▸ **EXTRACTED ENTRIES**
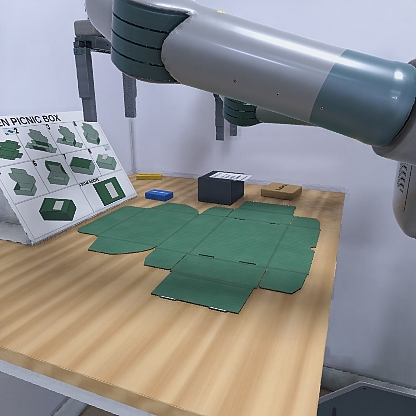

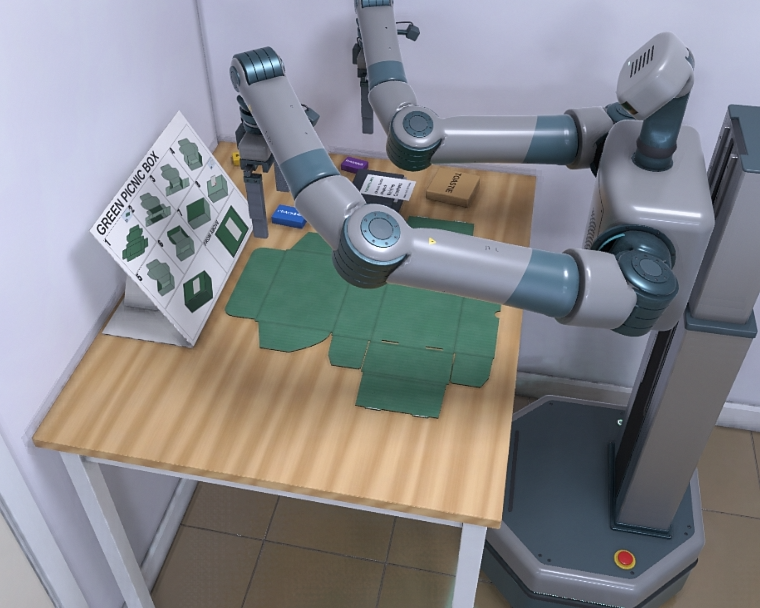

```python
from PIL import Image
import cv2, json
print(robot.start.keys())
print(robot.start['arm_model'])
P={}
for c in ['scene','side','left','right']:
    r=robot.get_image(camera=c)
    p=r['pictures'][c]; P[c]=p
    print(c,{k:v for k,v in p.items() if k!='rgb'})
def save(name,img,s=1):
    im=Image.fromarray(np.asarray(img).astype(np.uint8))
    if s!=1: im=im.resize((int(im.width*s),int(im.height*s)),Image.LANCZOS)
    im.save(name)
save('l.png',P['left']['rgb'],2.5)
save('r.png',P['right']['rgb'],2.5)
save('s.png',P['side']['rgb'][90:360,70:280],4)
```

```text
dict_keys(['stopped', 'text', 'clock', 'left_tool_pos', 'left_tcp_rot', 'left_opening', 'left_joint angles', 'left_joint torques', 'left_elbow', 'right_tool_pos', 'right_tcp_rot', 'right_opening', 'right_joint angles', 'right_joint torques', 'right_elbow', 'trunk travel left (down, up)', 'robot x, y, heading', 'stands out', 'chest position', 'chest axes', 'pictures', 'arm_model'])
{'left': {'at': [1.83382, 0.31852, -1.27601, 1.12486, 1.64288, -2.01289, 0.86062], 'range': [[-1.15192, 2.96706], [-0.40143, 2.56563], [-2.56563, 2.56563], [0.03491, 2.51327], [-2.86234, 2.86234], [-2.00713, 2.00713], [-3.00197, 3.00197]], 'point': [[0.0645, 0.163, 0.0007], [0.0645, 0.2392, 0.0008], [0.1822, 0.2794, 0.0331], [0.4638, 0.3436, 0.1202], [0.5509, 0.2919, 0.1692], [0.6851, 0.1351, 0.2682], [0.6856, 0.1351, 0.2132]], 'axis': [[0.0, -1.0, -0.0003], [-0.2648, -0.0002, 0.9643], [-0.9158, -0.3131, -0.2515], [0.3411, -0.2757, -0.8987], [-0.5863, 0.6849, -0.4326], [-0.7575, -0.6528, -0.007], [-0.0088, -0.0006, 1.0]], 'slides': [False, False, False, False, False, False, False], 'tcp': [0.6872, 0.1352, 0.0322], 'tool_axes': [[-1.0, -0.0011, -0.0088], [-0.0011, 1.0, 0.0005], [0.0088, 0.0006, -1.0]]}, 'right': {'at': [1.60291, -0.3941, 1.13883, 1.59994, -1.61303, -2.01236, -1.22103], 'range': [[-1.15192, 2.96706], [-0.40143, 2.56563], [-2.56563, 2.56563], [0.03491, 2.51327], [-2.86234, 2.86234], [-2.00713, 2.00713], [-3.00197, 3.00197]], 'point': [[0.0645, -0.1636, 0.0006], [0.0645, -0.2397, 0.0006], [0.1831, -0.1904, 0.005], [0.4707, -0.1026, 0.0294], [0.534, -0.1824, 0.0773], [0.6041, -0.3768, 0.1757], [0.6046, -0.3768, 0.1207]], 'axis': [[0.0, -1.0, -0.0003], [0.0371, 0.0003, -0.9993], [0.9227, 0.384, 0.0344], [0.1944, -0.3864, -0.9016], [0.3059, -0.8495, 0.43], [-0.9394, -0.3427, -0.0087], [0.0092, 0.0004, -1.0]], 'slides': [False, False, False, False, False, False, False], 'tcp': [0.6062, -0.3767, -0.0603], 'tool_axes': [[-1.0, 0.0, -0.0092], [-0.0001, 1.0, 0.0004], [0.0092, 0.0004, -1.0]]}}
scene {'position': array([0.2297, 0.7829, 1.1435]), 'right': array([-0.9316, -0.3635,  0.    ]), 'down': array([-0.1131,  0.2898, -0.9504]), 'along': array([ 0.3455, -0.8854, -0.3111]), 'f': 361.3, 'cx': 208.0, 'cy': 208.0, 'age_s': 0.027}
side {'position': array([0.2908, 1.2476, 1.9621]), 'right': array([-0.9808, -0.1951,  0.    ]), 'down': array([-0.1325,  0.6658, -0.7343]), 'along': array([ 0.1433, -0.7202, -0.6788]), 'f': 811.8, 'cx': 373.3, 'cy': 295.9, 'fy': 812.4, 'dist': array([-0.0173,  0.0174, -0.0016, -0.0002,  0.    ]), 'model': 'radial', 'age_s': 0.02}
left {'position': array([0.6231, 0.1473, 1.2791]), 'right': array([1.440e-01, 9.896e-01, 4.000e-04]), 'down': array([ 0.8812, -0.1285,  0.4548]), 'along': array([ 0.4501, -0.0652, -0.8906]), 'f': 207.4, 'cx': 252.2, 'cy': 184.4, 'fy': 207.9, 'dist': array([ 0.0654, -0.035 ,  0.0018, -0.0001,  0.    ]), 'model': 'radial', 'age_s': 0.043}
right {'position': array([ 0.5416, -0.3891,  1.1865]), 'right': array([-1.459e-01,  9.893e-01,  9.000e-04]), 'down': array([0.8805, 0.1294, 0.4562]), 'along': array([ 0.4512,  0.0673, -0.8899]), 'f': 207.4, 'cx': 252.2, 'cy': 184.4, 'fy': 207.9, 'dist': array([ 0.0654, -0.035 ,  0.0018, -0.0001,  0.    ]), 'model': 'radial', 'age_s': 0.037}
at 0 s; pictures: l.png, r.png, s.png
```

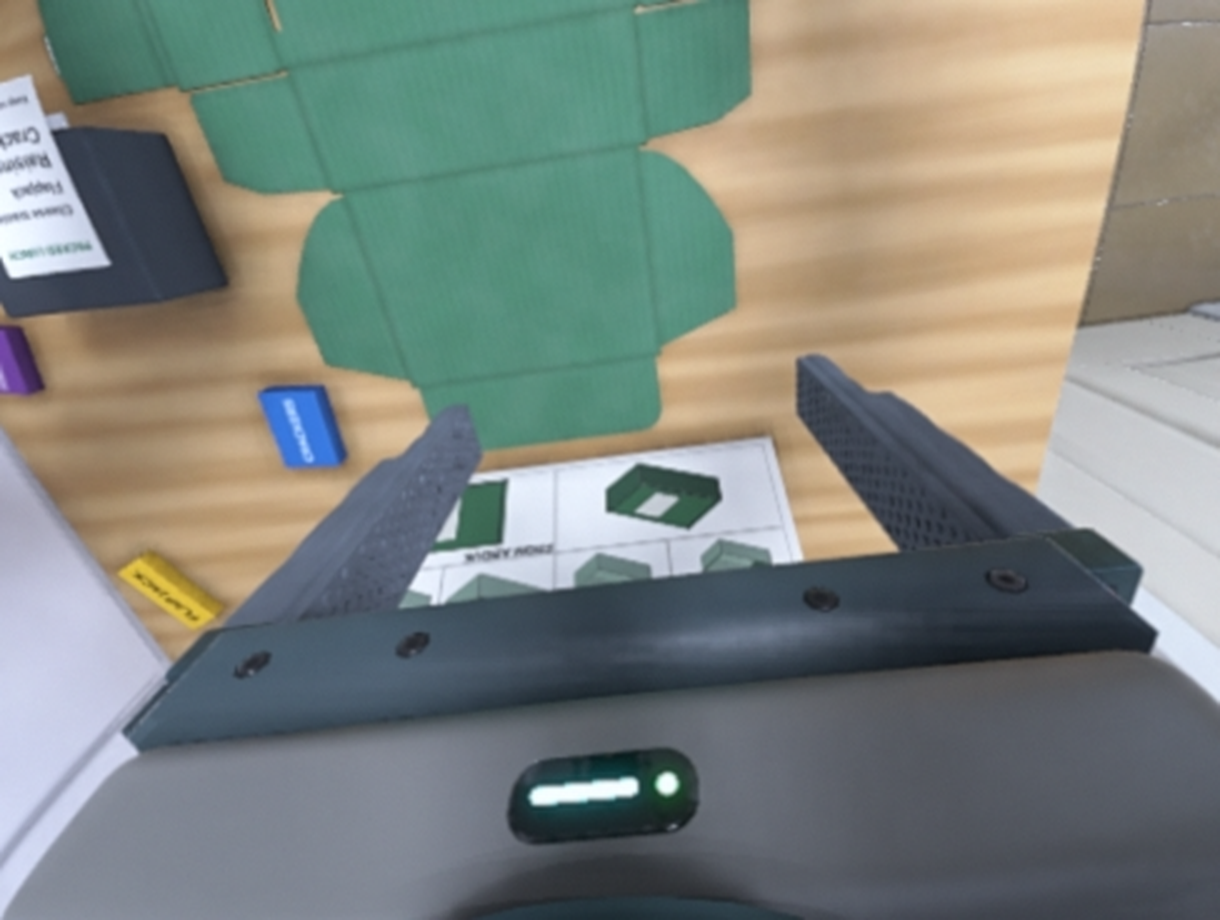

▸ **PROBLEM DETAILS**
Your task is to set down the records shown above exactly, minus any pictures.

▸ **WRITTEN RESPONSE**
```python
from PIL import Image
import cv2, json
print(robot.start.keys())
print(robot.start['arm_model'])
P={}
for c in ['scene','side','left','right']:
    r=robot.get_image(camera=c)
    p=r['pictures'][c]; P[c]=p
    print(c,{k:v for k,v in p.items() if k!='rgb'})
def save(name,img,s=1):
    im=Image.fromarray(np.asarray(img).astype(np.uint8))
    if s!=1: im=im.resize((int(im.width*s),int(im.height*s)),Image.LANCZOS)
    im.save(name)
save('l.png',P['left']['rgb'],2.5)
save('r.png',P['right']['rgb'],2.5)
save('s.png',P['side']['rgb'][90:360,70:280],4)
```

```text
dict_keys(['stopped', 'text', 'clock', 'left_tool_pos', 'left_tcp_rot', 'left_opening', 'left_joint angles', 'left_joint torques', 'left_elbow', 'right_tool_pos', 'right_tcp_rot', 'right_opening', 'right_joint angles', 'right_joint torques', 'right_elbow', 'trunk travel left (down, up)', 'robot x, y, heading', 'stands out', 'chest position', 'chest axes', 'pictures', 'arm_model'])
{'left': {'at': [1.83382, 0.31852, -1.27601, 1.12486, 1.64288, -2.01289, 0.86062], 'range': [[-1.15192, 2.96706], [-0.40143, 2.56563], [-2.56563, 2.56563], [0.03491, 2.51327], [-2.86234, 2.86234], [-2.00713, 2.00713], [-3.00197, 3.00197]], 'point': [[0.0645, 0.163, 0.0007], [0.0645, 0.2392, 0.0008], [0.1822, 0.2794, 0.0331], [0.4638, 0.3436, 0.1202], [0.5509, 0.2919, 0.1692], [0.6851, 0.1351, 0.2682], [0.6856, 0.1351, 0.2132]], 'axis': [[0.0, -1.0, -0.0003], [-0.2648, -0.0002, 0.9643], [-0.9158, -0.3131, -0.2515], [0.3411, -0.2757, -0.8987], [-0.5863, 0.6849, -0.4326], [-0.7575, -0.6528, -0.007], [-0.0088, -0.0006, 1.0]], 'slides': [False, False, False, False, False, False, False], 'tcp': [0.6872, 0.1352, 0.0322], 'tool_axes': [[-1.0, -0.0011, -0.0088], [-0.0011, 1.0, 0.0005], [0.0088, 0.0006, -1.0]]}, 'right': {'at': [1.60291, -0.3941, 1.13883, 1.59994, -1.61303, -2.01236, -1.22103], 'range': [[-1.15192, 2.96706], [-0.40143, 2.56563], [-2.56563, 2.56563], [0.03491, 2.51327], [-2.86234, 2.86234], [-2.00713, 2.00713], [-3.00197, 3.00197]], 'point': [[0.0645, -0.1636, 0.0006], [0.0645, -0.2397, 0.0006], [0.1831, -0.1904, 0.005], [0.4707, -0.1026, 0.0294], [0.534, -0.1824, 0.0773], [0.6041, -0.3768, 0.1757], [0.6046, -0.3768, 0.1207]], 'axis': [[0.0, -1.0, -0.0003], [0.0371, 0.0003, -0.9993], [0.9227, 0.384, 0.0344], [0.1944, -0.3864, -0.9016], [0.3059, -0.8495, 0.43], [-0.9394, -0.3427, -0.0087], [0.0092, 0.0004, -1.0]], 'slides': [False, False, False, False, False, False, False], 'tcp': [0.6062, -0.3767, -0.0603], 'tool_axes': [[-1.0, 0.0, -0.0092], [-0.0001, 1.0, 0.0004], [0.0092, 0.0004, -1.0]]}}
scene {'position': array([0.2297, 0.7829, 1.1435]), 'right': array([-0.9316, -0.3635,  0.    ]), 'down': array([-0.1131,  0.2898, -0.9504]), 'along': array([ 0.3455, -0.8854, -0.3111]), 'f': 361.3, 'cx': 208.0, 'cy': 208.0, 'age_s': 0.027}
side {'position': array([0.2908, 1.2476, 1.9621]), 'right': array([-0.9808, -0.1951,  0.    ]), 'down': array([-0.1325,  0.6658, -0.7343]), 'along': array([ 0.1433, -0.7202, -0.6788]), 'f': 811.8, 'cx': 373.3, 'cy': 295.9, 'fy': 812.4, 'dist': array([-0.0173,  0.0174, -0.0016, -0.0002,  0.    ]), 'model': 'radial', 'age_s': 0.02}
left {'position': array([0.6231, 0.1473, 1.2791]), 'right': array([1.440e-01, 9.896e-01, 4.000e-04]), 'down': array([ 0.8812, -0.1285,  0.4548]), 'along': array([ 0.4501, -0.0652, -0.8906]), 'f': 207.4, 'cx': 252.2, 'cy': 184.4, 'fy': 207.9, 'dist': array([ 0.0654, -0.035 ,  0.0018, -0.0001,  0.    ]), 'model': 'radial', 'age_s': 0.043}
right {'position': array([ 0.5416, -0.3891,  1.1865]), 'right': array([-1.459e-01,  9.893e-01,  9.000e-04]), 'down': array([0.8805, 0.1294, 0.4562]), 'along': array([ 0.4512,  0.0673, -0.8899]), 'f': 207.4, 'cx': 252.2, 'cy': 184.4, 'fy': 207.9, 'dist': array([ 0.0654, -0.035 ,  0.0018, -0.0001,  0.    ]), 'model': 'radial', 'age_s': 0.037}
at 0 s; pictures: l.png, r.png, s.png
```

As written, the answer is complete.